En este sentido, podría decirse que Mumford arranca como un film de su director,
Lawrence Kasdan, quien fue coguionista nada menos que de El imperio contraataca
(entre muchas otras cosas), y termina como un film de su productora, Touchstone Pictures,
tan subsidiaria de Walt Disney en lo económico como en lo espiritual... en el
peor sentido del término.
El problema de la primera mitad de Mumford
es que la comedia, tanto en el texto como en la caracterización, está muy tapada por el
drama. Y al drama cuesta digerirlo. Cuesta digerir, por caso, que esos ridículos (ya no
digamos antiéticos) métodos de terapia deriven en curaciones mágicas, sobre
todo cuando el hombre que las practica derrocha cualquier cosa menos "carisma".
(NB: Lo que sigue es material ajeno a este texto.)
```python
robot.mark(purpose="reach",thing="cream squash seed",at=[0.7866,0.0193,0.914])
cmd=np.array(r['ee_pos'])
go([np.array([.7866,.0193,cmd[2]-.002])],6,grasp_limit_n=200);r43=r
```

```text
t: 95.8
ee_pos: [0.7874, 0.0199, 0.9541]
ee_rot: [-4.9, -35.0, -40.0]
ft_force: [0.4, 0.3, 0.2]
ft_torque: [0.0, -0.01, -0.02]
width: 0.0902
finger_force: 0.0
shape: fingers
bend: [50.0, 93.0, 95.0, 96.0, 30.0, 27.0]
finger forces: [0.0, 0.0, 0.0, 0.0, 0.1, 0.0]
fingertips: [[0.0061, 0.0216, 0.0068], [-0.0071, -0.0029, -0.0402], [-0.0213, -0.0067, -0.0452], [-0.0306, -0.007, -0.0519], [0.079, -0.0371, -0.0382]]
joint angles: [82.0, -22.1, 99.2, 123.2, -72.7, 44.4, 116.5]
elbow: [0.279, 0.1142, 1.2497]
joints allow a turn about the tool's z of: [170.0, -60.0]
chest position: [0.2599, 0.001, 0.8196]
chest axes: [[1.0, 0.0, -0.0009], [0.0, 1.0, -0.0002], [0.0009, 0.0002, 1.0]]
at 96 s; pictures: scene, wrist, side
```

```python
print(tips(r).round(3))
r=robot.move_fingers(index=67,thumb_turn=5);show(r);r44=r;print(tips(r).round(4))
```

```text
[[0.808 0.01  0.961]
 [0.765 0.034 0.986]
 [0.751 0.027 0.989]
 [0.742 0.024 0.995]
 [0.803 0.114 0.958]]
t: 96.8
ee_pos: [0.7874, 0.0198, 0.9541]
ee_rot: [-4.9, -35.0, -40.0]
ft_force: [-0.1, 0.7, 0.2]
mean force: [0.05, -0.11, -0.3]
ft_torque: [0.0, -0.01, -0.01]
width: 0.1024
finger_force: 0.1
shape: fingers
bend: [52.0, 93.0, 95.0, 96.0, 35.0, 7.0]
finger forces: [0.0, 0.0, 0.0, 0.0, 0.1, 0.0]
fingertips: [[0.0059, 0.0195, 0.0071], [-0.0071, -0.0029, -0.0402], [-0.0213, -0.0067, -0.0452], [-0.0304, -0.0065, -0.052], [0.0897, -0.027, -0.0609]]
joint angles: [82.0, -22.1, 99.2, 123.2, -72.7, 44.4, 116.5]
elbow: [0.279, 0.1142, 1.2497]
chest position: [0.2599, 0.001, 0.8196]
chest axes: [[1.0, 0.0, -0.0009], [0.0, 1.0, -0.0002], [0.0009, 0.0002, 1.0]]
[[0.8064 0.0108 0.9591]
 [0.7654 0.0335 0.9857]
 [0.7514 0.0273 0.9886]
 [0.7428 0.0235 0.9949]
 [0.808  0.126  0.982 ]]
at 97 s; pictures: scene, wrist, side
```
Antes bien, Loren Dean compuso a Mumford de sonrisas homeopáticas (cínicas, como de
niño cruel) y de una calculada inexpresión o frigidez que más que curar
espanta. Otros personajes son objeto de traslaciones aun más brutales. De Skip
Skipperton, por ejemplo, sabemos que es el millonario del lugar, un joven que fabrica
atentos el 23% de los módems que se comercializan en Estados Unidos. ¿Pero
qué es lo que vemos? A un veinteañero de modales suaves, muy ingenuo (por no decir
tontolón), que consume sus horas sobre una patineta. Skip no tiene tres millones (y se lo
aclara expresamente a Mumford) sino billones en su cuenta bancaria. Es como si se
quisiera hacer entrar a Margaret Thatcher en el pellejo de Heidi.
La segunda mitad es más irritante.
Empieza cuando el pasado del protagonista desfila en imágenes mientras sus palabras lo
describen. Este pasado, que vendría a explicar su presente, está tan subrayado en su
oscuridad que recuerda a los testimonios de la televisión pastoral de trasnoche.
No sólo porque hay que creer que un hombre que fue "de lo peor" se iluminó
para servir al prójimo, sino porque "la droga" hace las veces de vehiculo del
Demonio. O casi. Uno de los pocos personajes redondamente desagradables en esta fábula es
el de Ted Danson, que aparece para dos cosas: mostrarse como tal y... fumarse un porro.
Por lo demás, y como queda dicho, los pacientes de Mumford son multitud; es momento de
mencionar a esa variopinta galería de personajes secundarios entre los que destaca una
adolescente muy bien interpretada por Zooey Deschanel. Ahora imagine usted que todos ellos
se terminan de curar... ¡prácticamente al unísono!
El film no ofrece uno sino dos
romances. El primero, interracial, tiene todo el aspecto de haber sido sugerido
por los estudios de mercado. El segundo vuelve a apuntar a los dorados años
hollywoodenses, más precisamente a esas comedias románticas que vaya a saber por qué
(probablemente por el capricho de algunos críticos) han recobrado tanto predicamento por
estos días. En cualquier caso, no las evoca con vigor.